A chaque fois que j’enfourche mon vélo, cette chanson me revient à la tête, comme une rengaine, et je me souviens.

 Paulette est décédée, il y a quelques années déjà, la mémoire en lambeaux, ses souvenirs hachés menus, passés à la moulinette d’Alzheimer. Pourtant, quand nous étions ados, elle retenait tous les airs à la mode, et les paroles aussi.  C’était elle qui chantait le plus fort, à tue-tête, à bicyclette. C’était toujours elle qui menait la danse, elle qui décidait des directions à prendre, qui décrétait quel nouvel endroit visiter. Elle pédalait, elle riait, elle tombait quelquefois à force de faire l’andouille dans les descentes. Ses longs cheveux corbeau volaient au vent, laissant derrière elle comme un sillage. Quelquefois une poussière dans l’œil l’obligeait à arrêter. C’était toujours Firmin qui s’agenouillait auprès d’elle et lui nettoyait délicatement le visage. Ah, Firmin ! Toujours prêt à aider les autres, une bonne pâte comme aurait dit ma grand-mère. Jamais un mot plus haut qu’un autre, et son sourire lui donnait presque un air benêt. Il était toujours de bonne humeur, d’accord avec tout le monde et ne se fâchait jamais. Il était toujours dans l’ombre de Paulette, guettant ses faveurs. Puis Firmin s’engageât et pris les armes. Les volets bleus de sa petite maison restèrent longtemps fermés, la vigne vierge et le lierre prirent possession des façades. Seule, Paulette venait encore cueillir quelques roses, les premières années, avant que la végétation n’ait complètement envahie le lopin de terre.

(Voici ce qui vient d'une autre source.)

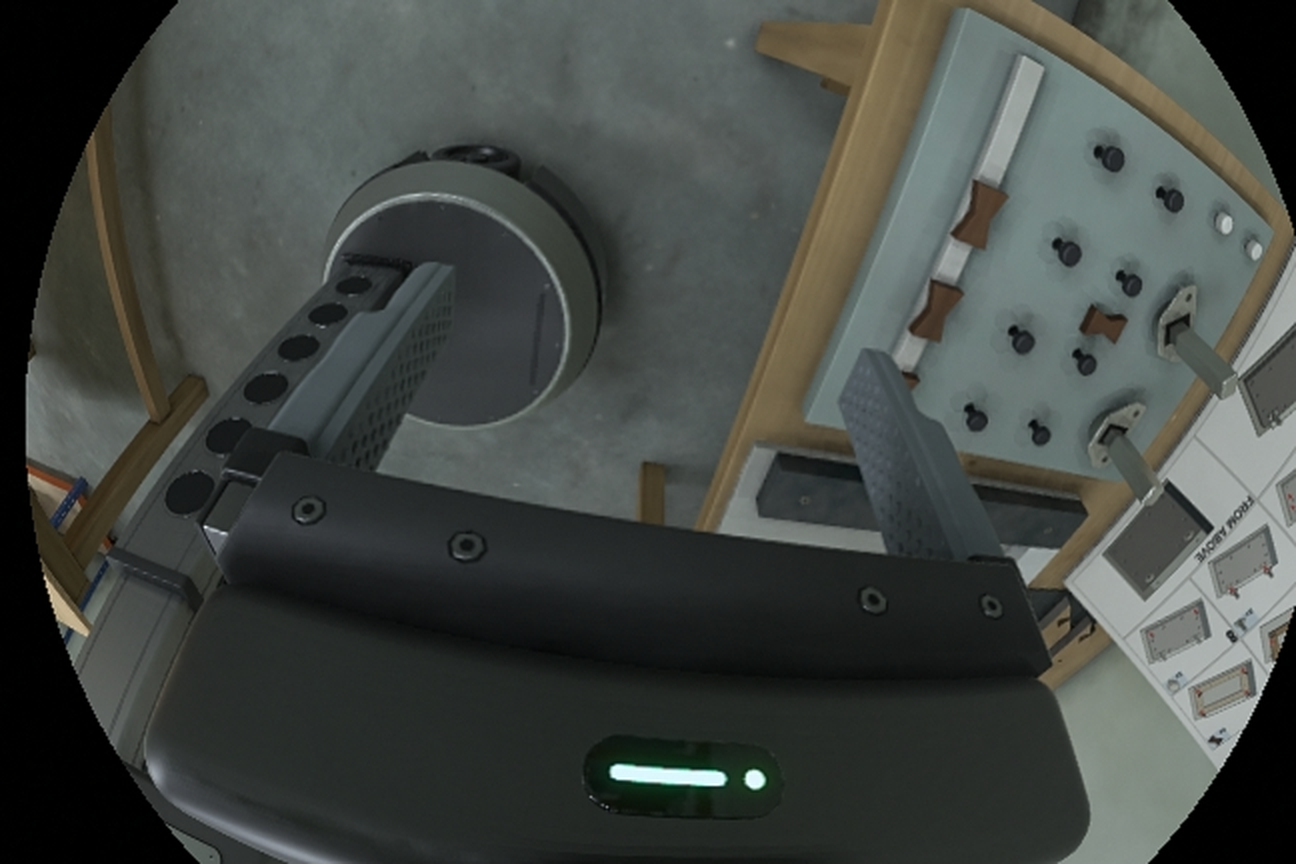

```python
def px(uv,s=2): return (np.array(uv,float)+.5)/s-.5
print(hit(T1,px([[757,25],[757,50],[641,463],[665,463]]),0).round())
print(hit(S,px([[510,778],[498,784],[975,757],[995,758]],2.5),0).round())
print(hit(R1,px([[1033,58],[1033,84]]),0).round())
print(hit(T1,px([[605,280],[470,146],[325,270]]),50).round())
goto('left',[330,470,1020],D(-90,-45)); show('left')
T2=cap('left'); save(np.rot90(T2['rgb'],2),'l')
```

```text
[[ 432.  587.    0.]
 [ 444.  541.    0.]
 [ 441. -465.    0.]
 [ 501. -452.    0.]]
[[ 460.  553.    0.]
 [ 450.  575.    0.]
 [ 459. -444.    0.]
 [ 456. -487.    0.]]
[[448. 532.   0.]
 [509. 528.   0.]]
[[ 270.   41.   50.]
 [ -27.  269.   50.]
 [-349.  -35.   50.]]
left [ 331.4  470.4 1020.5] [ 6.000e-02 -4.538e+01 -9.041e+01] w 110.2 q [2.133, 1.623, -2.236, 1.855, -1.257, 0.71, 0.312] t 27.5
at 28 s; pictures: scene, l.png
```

Quant à Fernand, toujours à la traîne sur son vélo, il nous rejoignait toujours, bien après que nous ayons posé nos vélos dans l’herbe et déplié la couverture pour le pique-nique. Malgré son embonpoint, il mettait un point d’honneur à faire les mêmes parcours que nous, à nous suivre partout quelque soit la météo ou l’heure. Il arrivait essoufflé, rougi par l’effort, mais content de l’avoir fait. On savait bien que de temps en temps, il mettait pied à terre pour finir une côte, mais jamais nous ne l’avions charrié là-dessus, car il se chargeait toujours du pain. De belles miches de campagne, qui sortaient du four à bois que son père faisait ronronner tous les matins. C’est Fernand qui a repris la boulangerie de son père, puis son fils, Ferdinand, et maintenant son petit-fils Franck, une affaire qui est toujours resté dans la famille, même si avec les rénovations successives, la rutilante boutique actuelle ne ressemble plus du tout au fournil où nous allions chiper les croissants.

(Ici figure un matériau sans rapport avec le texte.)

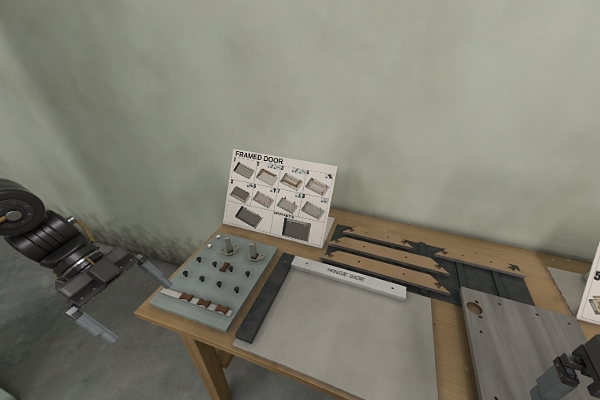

Les jumeaux, Francis et Sébastien, quant à eux, se ressemblaient tellement qu’il était bien difficile de ne pas se tromper. Ils en jouaient, d’ailleurs, s’amusant à se faire passer l’un pour l’autre, au grand désespoir de leur père qui, depuis leur naissance, ne cessait de les confondre. Seule leur mère y arrivait. « L’instant maternel » plaisantait-elle. Joyeux bout-en-trains, Francis et Sébastien amenaient de l’ambiance et réchauffaient toujours l’atmosphère par leurs blagues et leur optimisme. Tous deux sont montés à la capitale pour faire fortune. On n’en entendit plus jamais parler d’eux.

Et moi ? J’ai fini par épouser Paulette, car Firmin n’est jamais revenu, nous avons eu trois enfants : deux filles et un garçon qui ont eu à leur tour des enfants, qui chantent à bicyclette, à tue-tête, sur les chemins.